Some of the expenses for advertising that greatly concerned Mr. Kostmayer are: 1991 funds of $61,000 for Godiva Chocolates, $339,000 for Schenley's International (liquor); a total of $8.6 million to the US Mink Export Council for overseas mink-coat advertising since the program began in 1986; $5,121,000 to Gallo wines. Reforms are sought

A USDA spokesman, Phillip Mackie, assistant administrator of the Foreign Agriculture Service, explained how the disputed program began: "It was legislated in the 1990 farm bill, following on to the 1985 farm bill, as Targeted Export Assistance. The Market Promotion Program was designed into legislation to provide assistance to commodities [and] agricultural products that had been negatively affected in the export market by unfair trade practises of other countries...."

Among the reforms Kostmayer proposes are the following:

* Limit the size of companies allowed to participate to companies earning under $500 million a year.

* Place a $50 million cap on the amount any single company can receive.

* Require that the products advertised be processed in the US and at least 50 percent of the content be grown here.

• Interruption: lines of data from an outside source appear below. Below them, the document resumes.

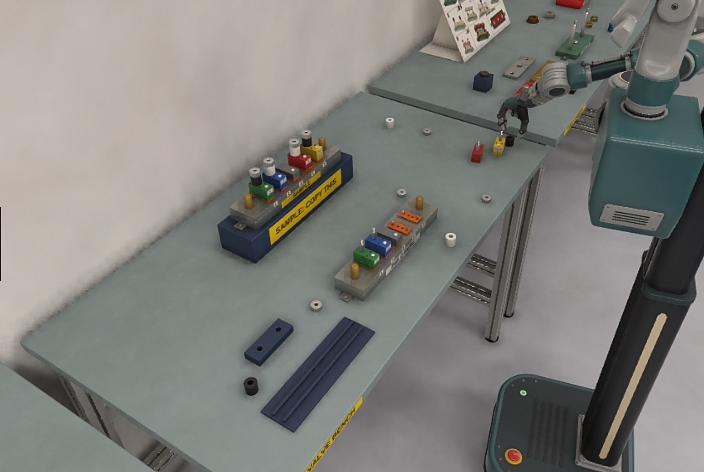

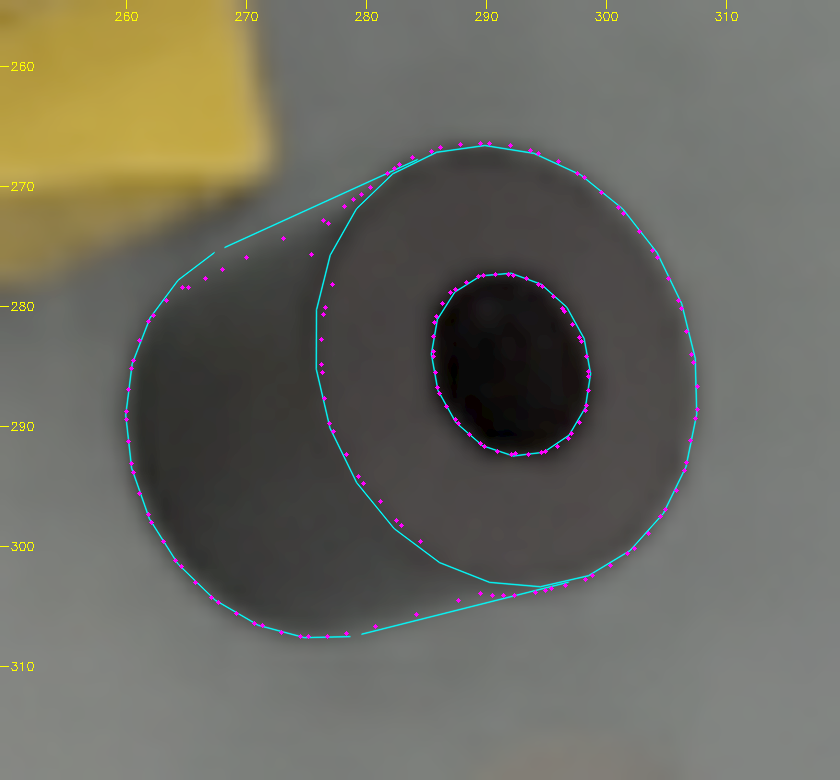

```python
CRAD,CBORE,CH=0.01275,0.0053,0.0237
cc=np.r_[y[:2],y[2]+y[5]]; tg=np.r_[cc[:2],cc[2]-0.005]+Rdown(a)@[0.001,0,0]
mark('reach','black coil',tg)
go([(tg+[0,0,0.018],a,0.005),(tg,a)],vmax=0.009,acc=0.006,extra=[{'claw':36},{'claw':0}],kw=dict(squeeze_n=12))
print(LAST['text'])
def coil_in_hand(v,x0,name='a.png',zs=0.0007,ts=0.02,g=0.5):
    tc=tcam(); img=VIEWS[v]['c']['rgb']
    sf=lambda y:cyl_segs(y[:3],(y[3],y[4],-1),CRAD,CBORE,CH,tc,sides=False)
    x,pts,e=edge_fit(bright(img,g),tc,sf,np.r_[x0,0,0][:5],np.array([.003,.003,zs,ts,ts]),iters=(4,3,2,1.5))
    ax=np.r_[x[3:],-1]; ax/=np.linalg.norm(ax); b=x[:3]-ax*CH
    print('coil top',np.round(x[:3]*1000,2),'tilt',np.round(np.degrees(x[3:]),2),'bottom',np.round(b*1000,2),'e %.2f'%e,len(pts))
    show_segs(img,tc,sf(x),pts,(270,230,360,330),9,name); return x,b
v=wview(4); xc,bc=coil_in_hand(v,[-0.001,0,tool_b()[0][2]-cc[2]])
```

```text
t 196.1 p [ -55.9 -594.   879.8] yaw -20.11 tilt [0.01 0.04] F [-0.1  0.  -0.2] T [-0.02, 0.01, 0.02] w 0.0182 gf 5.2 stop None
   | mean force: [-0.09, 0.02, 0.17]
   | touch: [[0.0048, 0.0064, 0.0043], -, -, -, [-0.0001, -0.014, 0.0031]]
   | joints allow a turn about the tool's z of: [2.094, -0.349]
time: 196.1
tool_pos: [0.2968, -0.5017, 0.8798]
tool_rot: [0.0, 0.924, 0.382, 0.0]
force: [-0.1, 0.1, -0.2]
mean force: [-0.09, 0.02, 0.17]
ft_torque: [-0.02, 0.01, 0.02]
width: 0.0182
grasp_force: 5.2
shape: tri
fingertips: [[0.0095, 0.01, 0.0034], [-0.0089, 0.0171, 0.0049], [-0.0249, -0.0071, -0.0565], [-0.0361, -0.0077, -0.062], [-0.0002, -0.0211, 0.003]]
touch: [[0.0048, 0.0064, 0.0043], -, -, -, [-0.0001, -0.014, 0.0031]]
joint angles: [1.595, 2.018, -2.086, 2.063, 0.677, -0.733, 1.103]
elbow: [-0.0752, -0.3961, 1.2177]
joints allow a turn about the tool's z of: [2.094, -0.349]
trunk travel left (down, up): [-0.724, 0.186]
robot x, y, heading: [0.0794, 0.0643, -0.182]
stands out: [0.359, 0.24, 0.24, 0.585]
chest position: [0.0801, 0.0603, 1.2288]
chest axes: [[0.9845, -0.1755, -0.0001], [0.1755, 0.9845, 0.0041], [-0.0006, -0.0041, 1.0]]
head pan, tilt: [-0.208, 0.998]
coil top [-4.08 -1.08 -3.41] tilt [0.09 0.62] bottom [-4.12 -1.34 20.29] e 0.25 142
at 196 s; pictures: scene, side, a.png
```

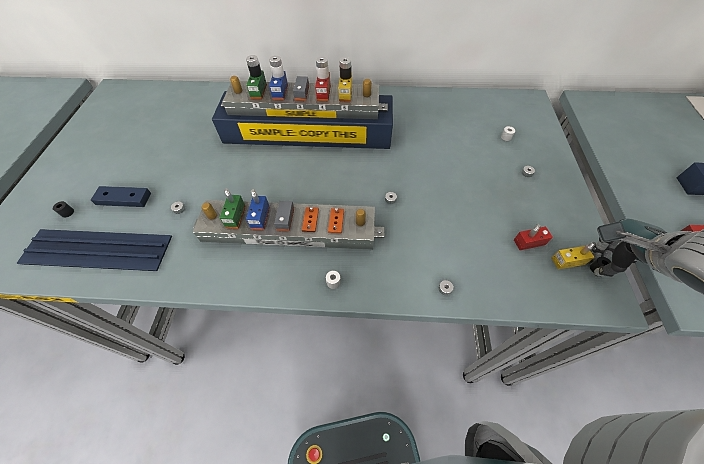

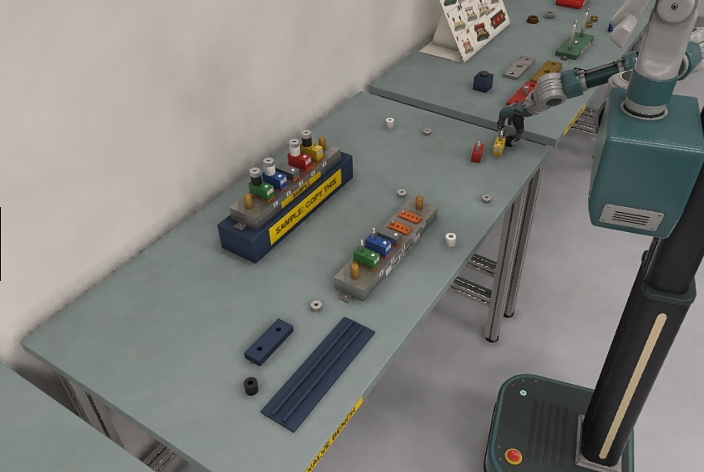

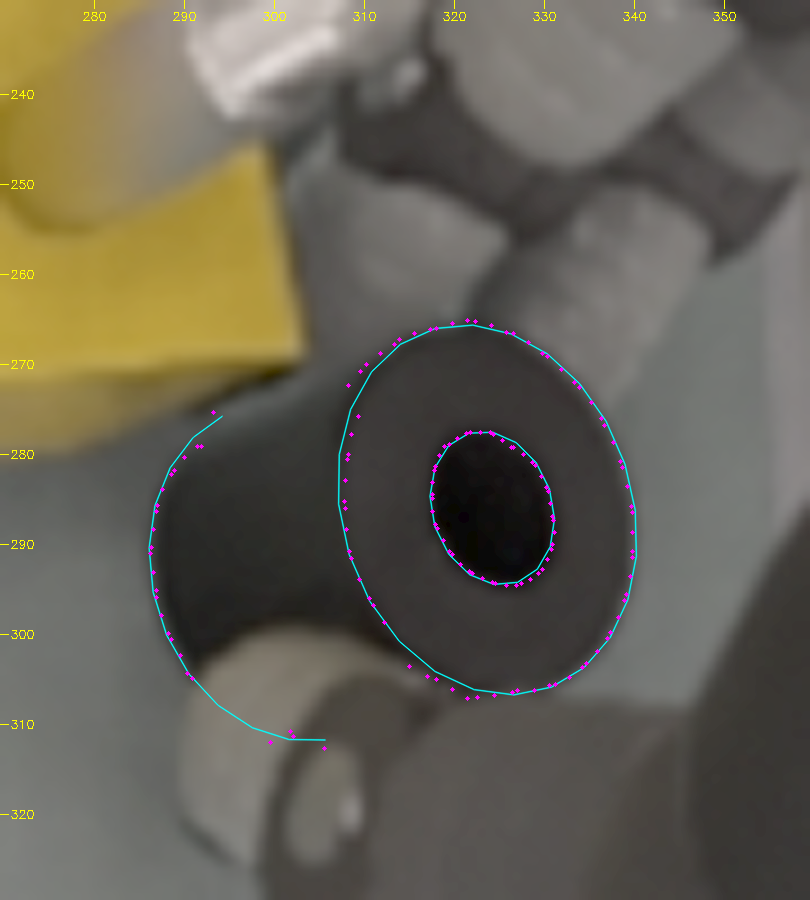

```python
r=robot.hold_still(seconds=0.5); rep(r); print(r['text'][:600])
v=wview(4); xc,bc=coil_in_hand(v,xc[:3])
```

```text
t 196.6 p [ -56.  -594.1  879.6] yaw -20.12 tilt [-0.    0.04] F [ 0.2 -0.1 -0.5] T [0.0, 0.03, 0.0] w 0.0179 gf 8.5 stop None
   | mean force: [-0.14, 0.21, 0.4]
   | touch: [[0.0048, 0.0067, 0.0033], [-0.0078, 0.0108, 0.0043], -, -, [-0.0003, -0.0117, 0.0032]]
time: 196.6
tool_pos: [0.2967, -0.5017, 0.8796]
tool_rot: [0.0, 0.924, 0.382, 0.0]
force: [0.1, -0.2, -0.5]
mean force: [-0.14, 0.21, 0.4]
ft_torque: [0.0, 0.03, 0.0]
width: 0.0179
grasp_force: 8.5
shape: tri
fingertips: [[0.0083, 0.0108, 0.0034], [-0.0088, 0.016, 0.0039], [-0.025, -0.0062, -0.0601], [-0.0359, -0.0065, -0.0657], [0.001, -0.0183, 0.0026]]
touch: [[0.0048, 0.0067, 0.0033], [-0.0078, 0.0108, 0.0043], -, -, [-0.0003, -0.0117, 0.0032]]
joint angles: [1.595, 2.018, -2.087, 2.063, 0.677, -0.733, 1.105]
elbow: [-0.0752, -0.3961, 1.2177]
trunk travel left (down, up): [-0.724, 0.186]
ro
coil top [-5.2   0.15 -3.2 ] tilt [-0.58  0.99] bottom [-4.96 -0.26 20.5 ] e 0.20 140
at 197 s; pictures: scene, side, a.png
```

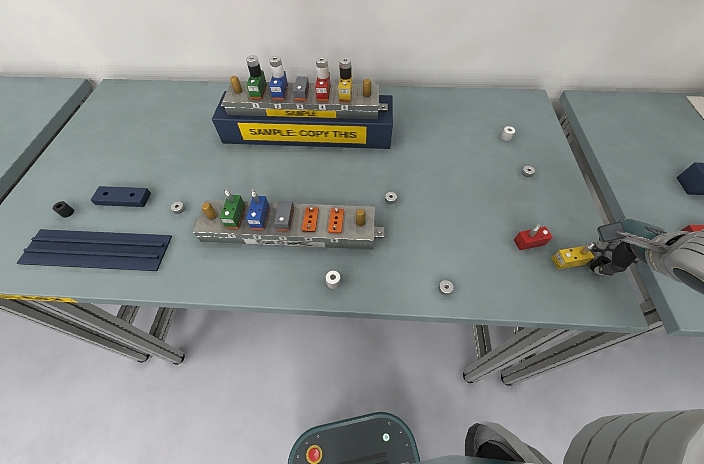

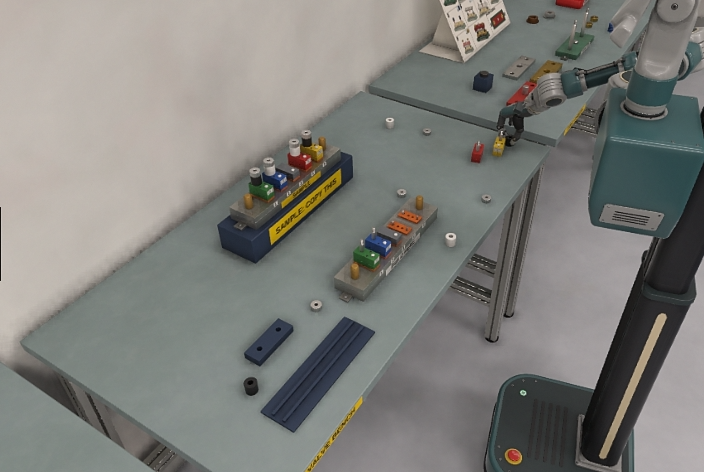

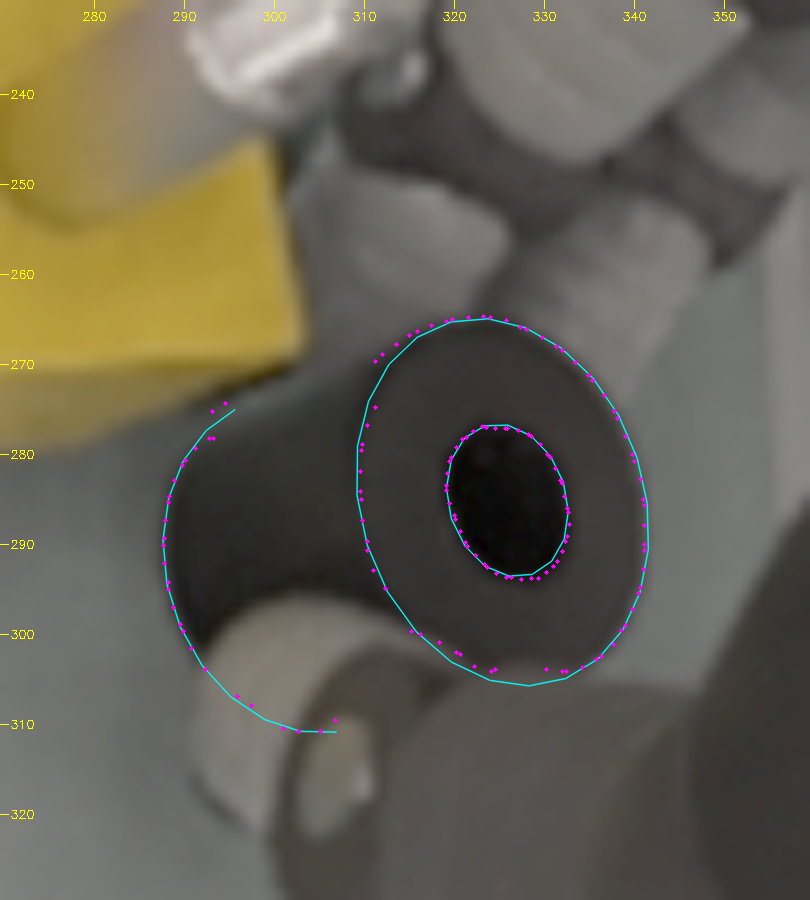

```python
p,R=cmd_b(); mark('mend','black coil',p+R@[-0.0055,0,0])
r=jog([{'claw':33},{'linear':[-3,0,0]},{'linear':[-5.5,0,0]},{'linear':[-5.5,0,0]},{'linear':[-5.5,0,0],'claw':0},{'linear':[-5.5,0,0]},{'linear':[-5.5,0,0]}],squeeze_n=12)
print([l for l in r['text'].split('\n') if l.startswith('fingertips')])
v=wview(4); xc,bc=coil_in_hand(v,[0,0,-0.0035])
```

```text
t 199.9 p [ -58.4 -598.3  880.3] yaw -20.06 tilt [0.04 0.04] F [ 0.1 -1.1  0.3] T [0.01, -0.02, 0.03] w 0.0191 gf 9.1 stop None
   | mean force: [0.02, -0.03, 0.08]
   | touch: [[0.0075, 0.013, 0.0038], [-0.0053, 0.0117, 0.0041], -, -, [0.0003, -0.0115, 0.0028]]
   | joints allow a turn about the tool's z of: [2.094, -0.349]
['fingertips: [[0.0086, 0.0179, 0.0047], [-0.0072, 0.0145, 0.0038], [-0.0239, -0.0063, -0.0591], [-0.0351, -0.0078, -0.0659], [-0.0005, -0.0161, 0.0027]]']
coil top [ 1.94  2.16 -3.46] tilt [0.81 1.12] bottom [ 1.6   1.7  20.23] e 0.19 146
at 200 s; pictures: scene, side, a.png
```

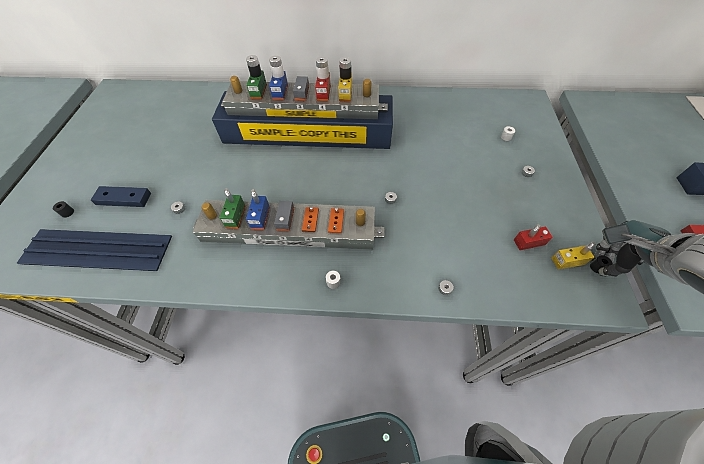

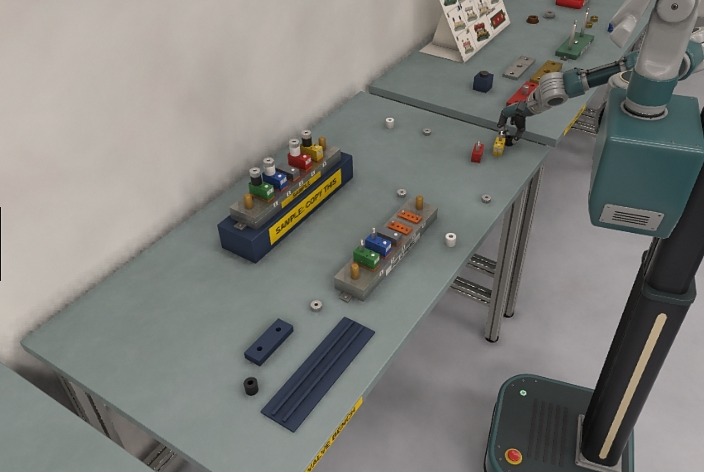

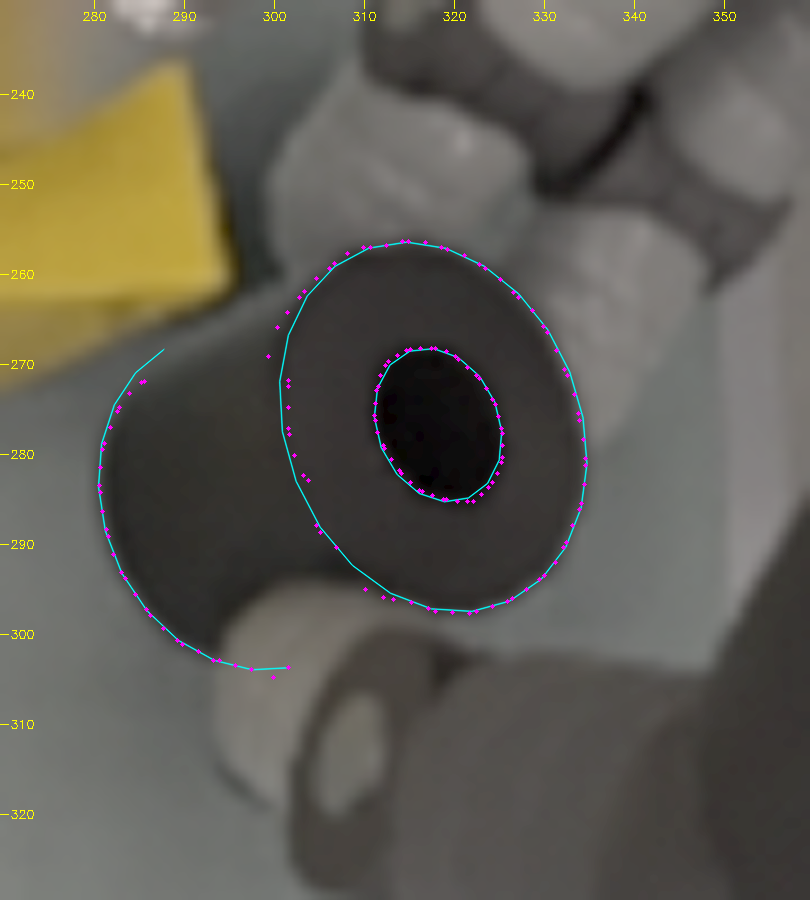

* Examine whether the US should be promoting the sale of products that have proved to be harmful to the health of people. (Some $12,540,000 has been spent to promote the sale of tobacco products since the program began in 1986.) Large companies prohibited

Such reforms would knock out 80 percent of the largest companies in the program, says Kostmayer. "We would really gear it toward small US companies, as opposed to large multinational corporations.... I'm dubious about taxpayers subsidizing multinational corporations to advertise their products overseas where they could be using their own dollars to do that," he says.

Mr. Mackie says the USDA's position at the hearing today is that "we have administered it [MPP] primarily from the point of view of the producer, within the guidelines of current legislation."

He denies that there is waste or excess in the program. "If Congress wants to change the purpose or put additional limits on, that's theirs to do. We feel the funds are being administered properly within the guidelines of the administration."

"We ought not to be responsible for sales of products harmful to people's health," says Kostmayer. He is particularly angry over what he considers "corporate welfare" existing at a time when necessary programs to help people are not being fully funded: "No wonder people are irritated at us [Congress]. They're right. And we're going to give the members of the House a chance sometime before summer to vote on this, to kill this program once and for all," he says.